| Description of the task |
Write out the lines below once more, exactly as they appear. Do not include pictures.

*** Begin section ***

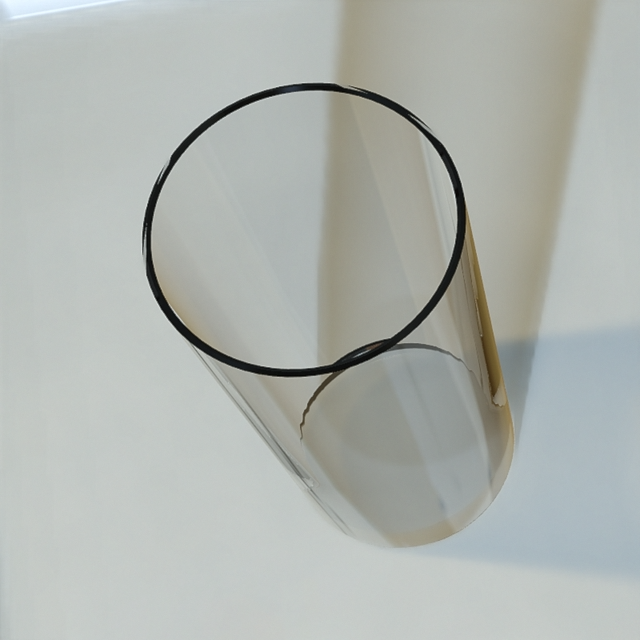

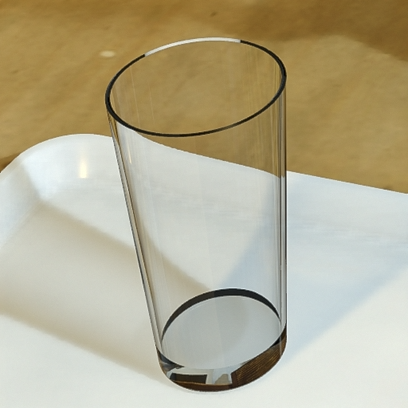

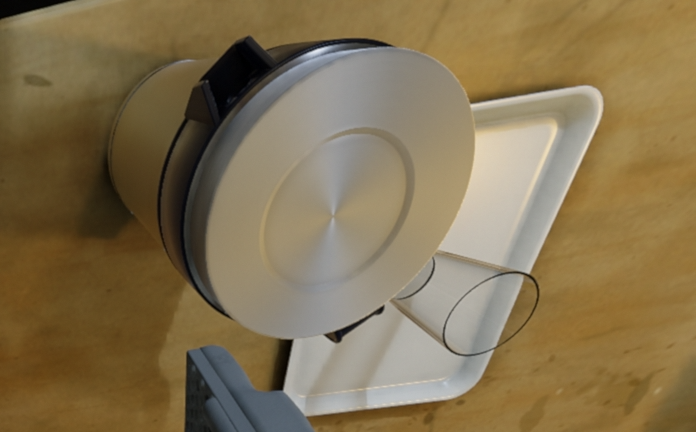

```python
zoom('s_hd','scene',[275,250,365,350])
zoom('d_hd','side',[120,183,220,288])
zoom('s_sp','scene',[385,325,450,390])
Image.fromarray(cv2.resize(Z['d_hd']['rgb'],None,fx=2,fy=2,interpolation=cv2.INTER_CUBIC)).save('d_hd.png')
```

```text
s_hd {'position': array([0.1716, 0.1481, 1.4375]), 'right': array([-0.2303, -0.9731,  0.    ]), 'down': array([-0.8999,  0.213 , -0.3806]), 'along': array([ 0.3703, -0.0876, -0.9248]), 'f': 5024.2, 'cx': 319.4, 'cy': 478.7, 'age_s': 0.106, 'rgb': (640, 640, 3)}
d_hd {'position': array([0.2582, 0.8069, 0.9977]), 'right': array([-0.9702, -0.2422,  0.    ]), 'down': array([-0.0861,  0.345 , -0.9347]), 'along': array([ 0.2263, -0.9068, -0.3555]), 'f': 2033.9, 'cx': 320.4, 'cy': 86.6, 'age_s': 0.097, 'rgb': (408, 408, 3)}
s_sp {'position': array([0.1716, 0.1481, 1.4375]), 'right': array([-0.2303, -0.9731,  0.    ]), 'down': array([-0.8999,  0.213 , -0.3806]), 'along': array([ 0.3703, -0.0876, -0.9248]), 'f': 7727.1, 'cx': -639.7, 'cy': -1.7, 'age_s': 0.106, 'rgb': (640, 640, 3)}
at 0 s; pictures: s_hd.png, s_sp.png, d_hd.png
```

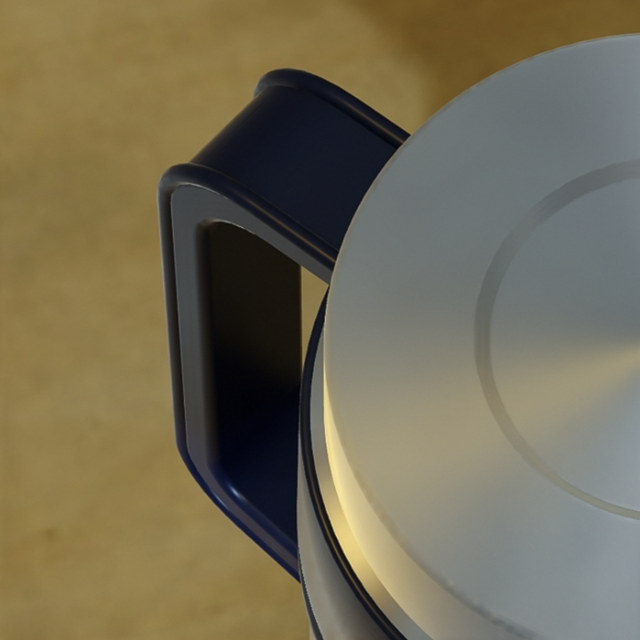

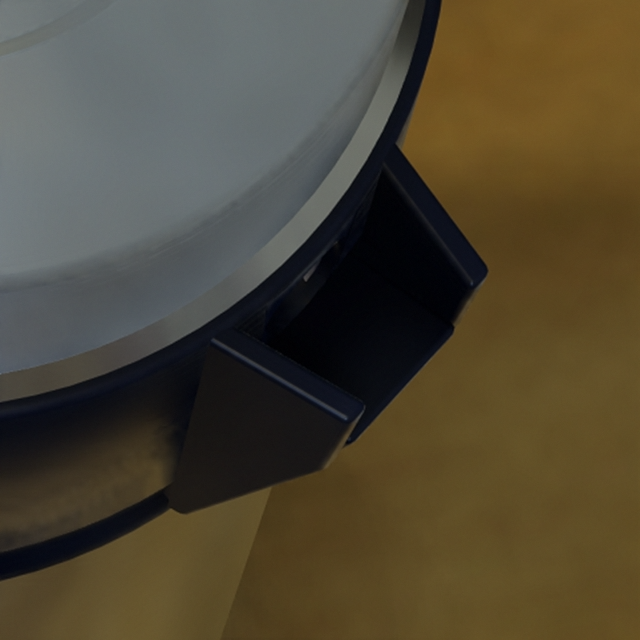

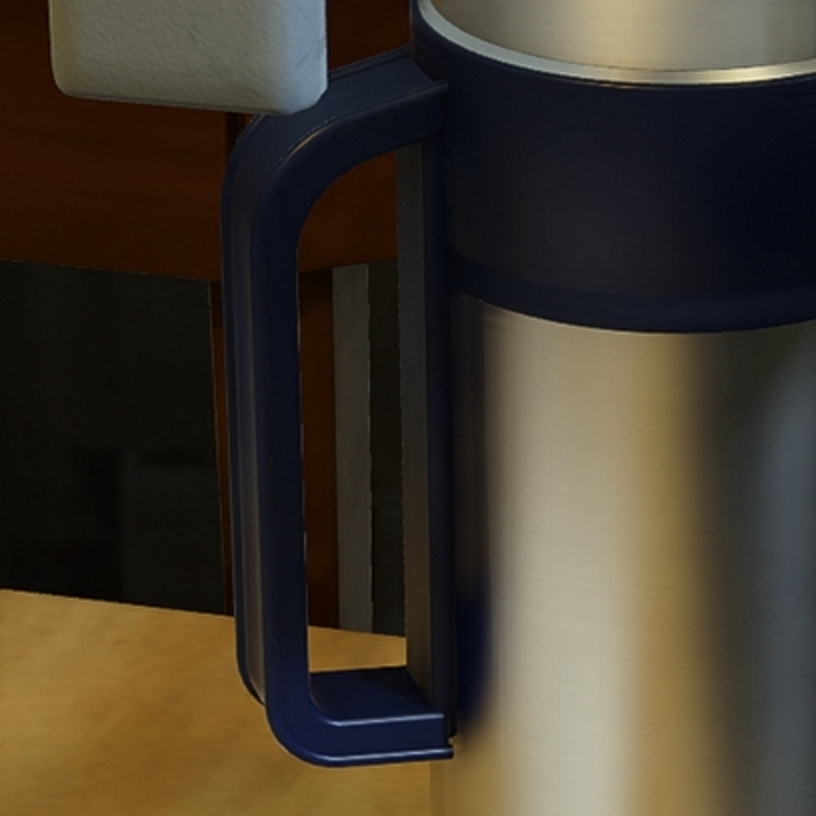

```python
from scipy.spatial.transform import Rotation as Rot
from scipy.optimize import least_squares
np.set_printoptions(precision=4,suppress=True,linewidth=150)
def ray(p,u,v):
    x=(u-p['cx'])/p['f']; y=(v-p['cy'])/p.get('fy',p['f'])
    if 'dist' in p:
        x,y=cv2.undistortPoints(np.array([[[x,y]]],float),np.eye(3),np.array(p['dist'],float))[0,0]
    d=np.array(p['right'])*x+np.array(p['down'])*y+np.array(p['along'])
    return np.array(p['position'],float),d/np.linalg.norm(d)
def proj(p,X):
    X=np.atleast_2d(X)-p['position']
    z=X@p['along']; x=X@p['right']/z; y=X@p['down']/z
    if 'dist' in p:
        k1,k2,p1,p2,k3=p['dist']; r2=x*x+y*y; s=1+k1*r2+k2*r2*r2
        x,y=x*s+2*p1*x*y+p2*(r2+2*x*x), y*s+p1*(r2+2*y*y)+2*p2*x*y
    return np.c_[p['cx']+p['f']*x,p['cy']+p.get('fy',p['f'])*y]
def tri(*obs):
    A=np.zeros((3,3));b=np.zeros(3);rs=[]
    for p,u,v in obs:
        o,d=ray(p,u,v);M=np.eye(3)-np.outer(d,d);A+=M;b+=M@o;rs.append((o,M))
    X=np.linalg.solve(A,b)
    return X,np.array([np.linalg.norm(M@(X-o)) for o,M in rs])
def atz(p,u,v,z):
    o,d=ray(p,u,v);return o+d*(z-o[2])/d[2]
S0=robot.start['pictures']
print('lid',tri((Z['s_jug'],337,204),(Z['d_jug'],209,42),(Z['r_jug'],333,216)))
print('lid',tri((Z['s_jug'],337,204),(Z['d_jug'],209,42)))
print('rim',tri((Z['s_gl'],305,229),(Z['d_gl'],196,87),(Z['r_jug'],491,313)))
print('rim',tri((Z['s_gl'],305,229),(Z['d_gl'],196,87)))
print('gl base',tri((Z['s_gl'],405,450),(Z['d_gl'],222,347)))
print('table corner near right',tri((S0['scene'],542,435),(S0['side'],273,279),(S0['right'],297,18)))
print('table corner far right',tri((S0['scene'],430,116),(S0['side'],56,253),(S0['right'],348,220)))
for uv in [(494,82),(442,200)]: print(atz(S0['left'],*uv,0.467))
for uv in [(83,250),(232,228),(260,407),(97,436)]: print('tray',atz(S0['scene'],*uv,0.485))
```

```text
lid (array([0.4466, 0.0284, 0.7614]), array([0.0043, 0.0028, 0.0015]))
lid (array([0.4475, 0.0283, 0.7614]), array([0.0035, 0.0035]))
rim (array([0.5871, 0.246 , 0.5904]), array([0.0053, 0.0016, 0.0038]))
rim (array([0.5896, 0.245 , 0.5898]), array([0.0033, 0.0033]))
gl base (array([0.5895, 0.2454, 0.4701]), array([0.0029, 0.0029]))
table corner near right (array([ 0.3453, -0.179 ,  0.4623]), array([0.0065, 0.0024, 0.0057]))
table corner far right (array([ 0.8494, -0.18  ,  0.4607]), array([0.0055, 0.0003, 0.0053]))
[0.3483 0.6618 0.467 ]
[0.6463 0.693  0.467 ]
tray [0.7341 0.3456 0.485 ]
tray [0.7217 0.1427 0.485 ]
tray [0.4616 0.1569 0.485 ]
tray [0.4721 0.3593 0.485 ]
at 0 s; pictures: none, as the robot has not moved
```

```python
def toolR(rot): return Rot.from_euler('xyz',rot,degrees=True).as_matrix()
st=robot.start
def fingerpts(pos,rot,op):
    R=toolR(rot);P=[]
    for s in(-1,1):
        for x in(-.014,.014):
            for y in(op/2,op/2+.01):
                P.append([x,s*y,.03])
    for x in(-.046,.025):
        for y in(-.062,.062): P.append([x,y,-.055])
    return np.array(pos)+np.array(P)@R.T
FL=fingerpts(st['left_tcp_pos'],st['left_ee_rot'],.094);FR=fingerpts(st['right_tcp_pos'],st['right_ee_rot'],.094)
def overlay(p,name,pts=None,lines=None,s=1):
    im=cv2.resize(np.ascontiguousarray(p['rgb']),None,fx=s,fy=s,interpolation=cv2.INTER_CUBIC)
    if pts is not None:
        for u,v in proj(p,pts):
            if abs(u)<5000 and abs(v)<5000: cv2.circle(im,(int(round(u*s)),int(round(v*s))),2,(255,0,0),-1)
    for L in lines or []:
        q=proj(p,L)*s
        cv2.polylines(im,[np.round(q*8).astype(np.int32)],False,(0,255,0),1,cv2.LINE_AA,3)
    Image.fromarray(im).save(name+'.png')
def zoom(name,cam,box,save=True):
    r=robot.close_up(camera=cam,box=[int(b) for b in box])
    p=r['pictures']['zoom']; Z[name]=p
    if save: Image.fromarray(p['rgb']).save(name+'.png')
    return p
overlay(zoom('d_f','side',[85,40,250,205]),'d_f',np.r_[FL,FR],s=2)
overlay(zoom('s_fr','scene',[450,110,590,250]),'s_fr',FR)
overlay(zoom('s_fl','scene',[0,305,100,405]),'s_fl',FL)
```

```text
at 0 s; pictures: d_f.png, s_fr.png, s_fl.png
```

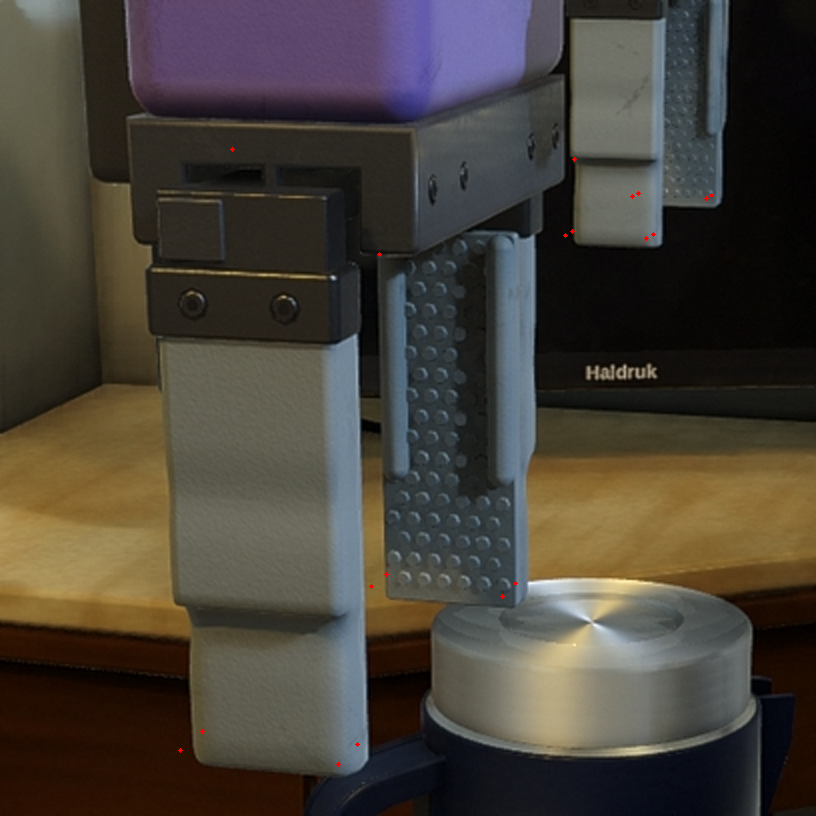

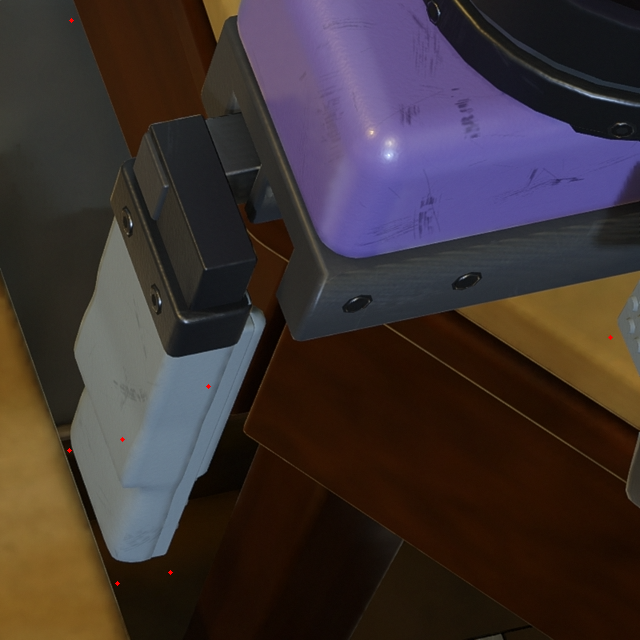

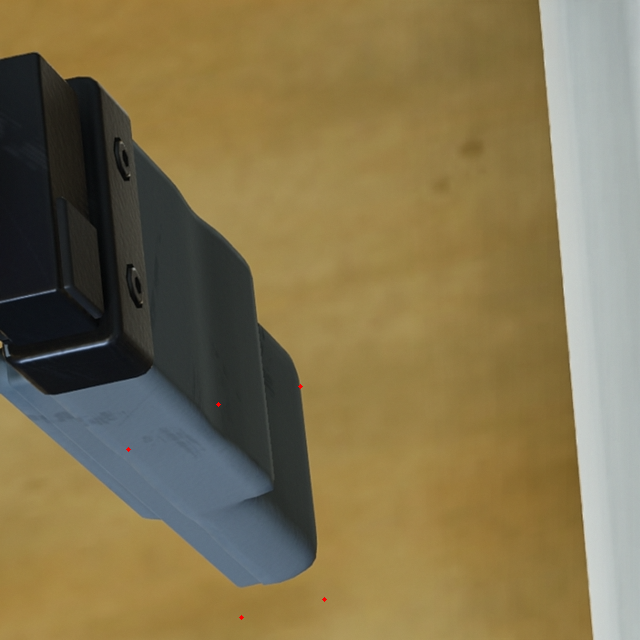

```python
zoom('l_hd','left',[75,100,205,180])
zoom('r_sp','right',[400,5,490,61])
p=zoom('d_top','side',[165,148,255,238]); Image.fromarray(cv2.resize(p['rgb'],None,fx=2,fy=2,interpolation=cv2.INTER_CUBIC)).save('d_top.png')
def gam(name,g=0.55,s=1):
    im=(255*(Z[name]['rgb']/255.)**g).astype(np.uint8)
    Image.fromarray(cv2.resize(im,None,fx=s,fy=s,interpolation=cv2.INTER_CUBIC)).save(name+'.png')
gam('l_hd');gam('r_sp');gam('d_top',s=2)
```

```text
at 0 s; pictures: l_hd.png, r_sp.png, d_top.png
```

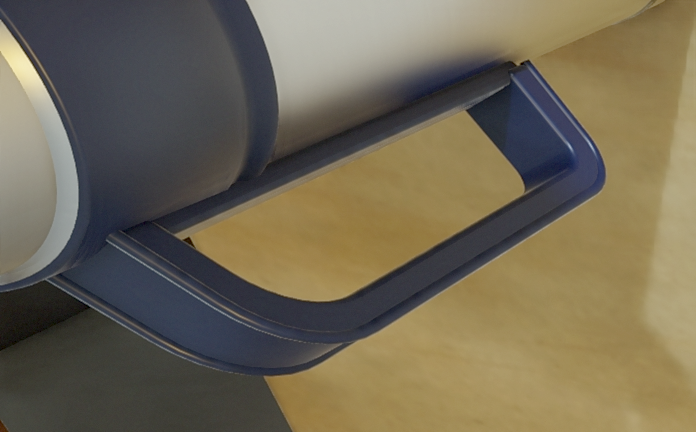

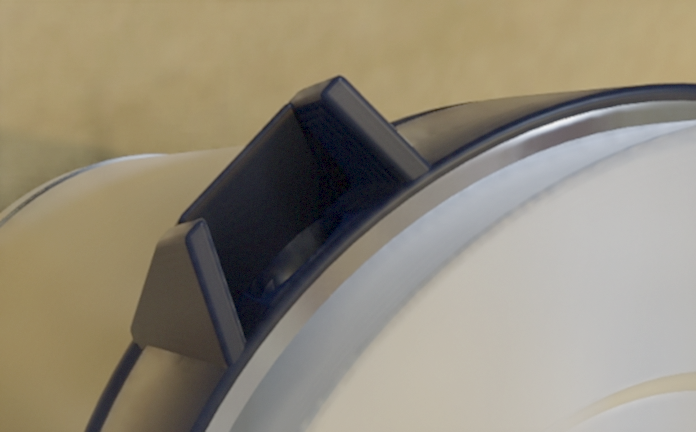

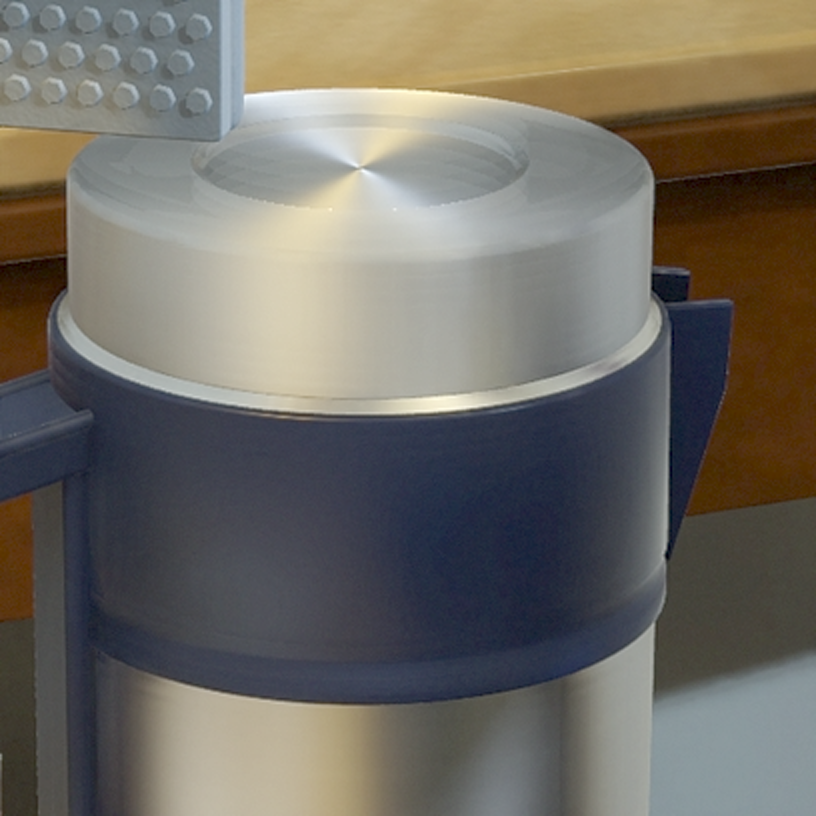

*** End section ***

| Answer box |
```python
zoom('s_hd','scene',[275,250,365,350])
zoom('d_hd','side',[120,183,220,288])
zoom('s_sp','scene',[385,325,450,390])
Image.fromarray(cv2.resize(Z['d_hd']['rgb'],None,fx=2,fy=2,interpolation=cv2.INTER_CUBIC)).save('d_hd.png')
```

```text
s_hd {'position': array([0.1716, 0.1481, 1.4375]), 'right': array([-0.2303, -0.9731,  0.    ]), 'down': array([-0.8999,  0.213 , -0.3806]), 'along': array([ 0.3703, -0.0876, -0.9248]), 'f': 5024.2, 'cx': 319.4, 'cy': 478.7, 'age_s': 0.106, 'rgb': (640, 640, 3)}
d_hd {'position': array([0.2582, 0.8069, 0.9977]), 'right': array([-0.9702, -0.2422,  0.    ]), 'down': array([-0.0861,  0.345 , -0.9347]), 'along': array([ 0.2263, -0.9068, -0.3555]), 'f': 2033.9, 'cx': 320.4, 'cy': 86.6, 'age_s': 0.097, 'rgb': (408, 408, 3)}
s_sp {'position': array([0.1716, 0.1481, 1.4375]), 'right': array([-0.2303, -0.9731,  0.    ]), 'down': array([-0.8999,  0.213 , -0.3806]), 'along': array([ 0.3703, -0.0876, -0.9248]), 'f': 7727.1, 'cx': -639.7, 'cy': -1.7, 'age_s': 0.106, 'rgb': (640, 640, 3)}
at 0 s; pictures: s_hd.png, s_sp.png, d_hd.png
```




```python
from scipy.spatial.transform import Rotation as Rot
from scipy.optimize import least_squares
np.set_printoptions(precision=4,suppress=True,linewidth=150)
def ray(p,u,v):
    x=(u-p['cx'])/p['f']; y=(v-p['cy'])/p.get('fy',p['f'])
    if 'dist' in p:
        x,y=cv2.undistortPoints(np.array([[[x,y]]],float),np.eye(3),np.array(p['dist'],float))[0,0]
    d=np.array(p['right'])*x+np.array(p['down'])*y+np.array(p['along'])
    return np.array(p['position'],float),d/np.linalg.norm(d)
def proj(p,X):
    X=np.atleast_2d(X)-p['position']
    z=X@p['along']; x=X@p['right']/z; y=X@p['down']/z
    if 'dist' in p:
        k1,k2,p1,p2,k3=p['dist']; r2=x*x+y*y; s=1+k1*r2+k2*r2*r2
        x,y=x*s+2*p1*x*y+p2*(r2+2*x*x), y*s+p1*(r2+2*y*y)+2*p2*x*y
    return np.c_[p['cx']+p['f']*x,p['cy']+p.get('fy',p['f'])*y]
def tri(*obs):
    A=np.zeros((3,3));b=np.zeros(3);rs=[]
    for p,u,v in obs:
        o,d=ray(p,u,v);M=np.eye(3)-np.outer(d,d);A+=M;b+=M@o;rs.append((o,M))
    X=np.linalg.solve(A,b)
    return X,np.array([np.linalg.norm(M@(X-o)) for o,M in rs])
def atz(p,u,v,z):
    o,d=ray(p,u,v);return o+d*(z-o[2])/d[2]
S0=robot.start['pictures']
print('lid',tri((Z['s_jug'],337,204),(Z['d_jug'],209,42),(Z['r_jug'],333,216)))
print('lid',tri((Z['s_jug'],337,204),(Z['d_jug'],209,42)))
print('rim',tri((Z['s_gl'],305,229),(Z['d_gl'],196,87),(Z['r_jug'],491,313)))
print('rim',tri((Z['s_gl'],305,229),(Z['d_gl'],196,87)))
print('gl base',tri((Z['s_gl'],405,450),(Z['d_gl'],222,347)))
print('table corner near right',tri((S0['scene'],542,435),(S0['side'],273,279),(S0['right'],297,18)))
print('table corner far right',tri((S0['scene'],430,116),(S0['side'],56,253),(S0['right'],348,220)))
for uv in [(494,82),(442,200)]: print(atz(S0['left'],*uv,0.467))
for uv in [(83,250),(232,228),(260,407),(97,436)]: print('tray',atz(S0['scene'],*uv,0.485))
```

```text
lid (array([0.4466, 0.0284, 0.7614]), array([0.0043, 0.0028, 0.0015]))
lid (array([0.4475, 0.0283, 0.7614]), array([0.0035, 0.0035]))
rim (array([0.5871, 0.246 , 0.5904]), array([0.0053, 0.0016, 0.0038]))
rim (array([0.5896, 0.245 , 0.5898]), array([0.0033, 0.0033]))
gl base (array([0.5895, 0.2454, 0.4701]), array([0.0029, 0.0029]))
table corner near right (array([ 0.3453, -0.179 ,  0.4623]), array([0.0065, 0.0024, 0.0057]))
table corner far right (array([ 0.8494, -0.18  ,  0.4607]), array([0.0055, 0.0003, 0.0053]))
[0.3483 0.6618 0.467 ]
[0.6463 0.693  0.467 ]
tray [0.7341 0.3456 0.485 ]
tray [0.7217 0.1427 0.485 ]
tray [0.4616 0.1569 0.485 ]
tray [0.4721 0.3593 0.485 ]
at 0 s; pictures: none, as the robot has not moved
```

```python
def toolR(rot): return Rot.from_euler('xyz',rot,degrees=True).as_matrix()
st=robot.start
def fingerpts(pos,rot,op):
    R=toolR(rot);P=[]
    for s in(-1,1):
        for x in(-.014,.014):
            for y in(op/2,op/2+.01):
                P.append([x,s*y,.03])
    for x in(-.046,.025):
        for y in(-.062,.062): P.append([x,y,-.055])
    return np.array(pos)+np.array(P)@R.T
FL=fingerpts(st['left_tcp_pos'],st['left_ee_rot'],.094);FR=fingerpts(st['right_tcp_pos'],st['right_ee_rot'],.094)
def overlay(p,name,pts=None,lines=None,s=1):
    im=cv2.resize(np.ascontiguousarray(p['rgb']),None,fx=s,fy=s,interpolation=cv2.INTER_CUBIC)
    if pts is not None:
        for u,v in proj(p,pts):
            if abs(u)<5000 and abs(v)<5000: cv2.circle(im,(int(round(u*s)),int(round(v*s))),2,(255,0,0),-1)
    for L in lines or []:
        q=proj(p,L)*s
        cv2.polylines(im,[np.round(q*8).astype(np.int32)],False,(0,255,0),1,cv2.LINE_AA,3)
    Image.fromarray(im).save(name+'.png')
def zoom(name,cam,box,save=True):
    r=robot.close_up(camera=cam,box=[int(b) for b in box])
    p=r['pictures']['zoom']; Z[name]=p
    if save: Image.fromarray(p['rgb']).save(name+'.png')
    return p
overlay(zoom('d_f','side',[85,40,250,205]),'d_f',np.r_[FL,FR],s=2)
overlay(zoom('s_fr','scene',[450,110,590,250]),'s_fr',FR)
overlay(zoom('s_fl','scene',[0,305,100,405]),'s_fl',FL)
```

```text
at 0 s; pictures: d_f.png, s_fr.png, s_fl.png
```




```python
zoom('l_hd','left',[75,100,205,180])
zoom('r_sp','right',[400,5,490,61])
p=zoom('d_top','side',[165,148,255,238]); Image.fromarray(cv2.resize(p['rgb'],None,fx=2,fy=2,interpolation=cv2.INTER_CUBIC)).save('d_top.png')
def gam(name,g=0.55,s=1):
    im=(255*(Z[name]['rgb']/255.)**g).astype(np.uint8)
    Image.fromarray(cv2.resize(im,None,fx=s,fy=s,interpolation=cv2.INTER_CUBIC)).save(name+'.png')
gam('l_hd');gam('r_sp');gam('d_top',s=2)
```

```text
at 0 s; pictures: l_hd.png, r_sp.png, d_top.png
```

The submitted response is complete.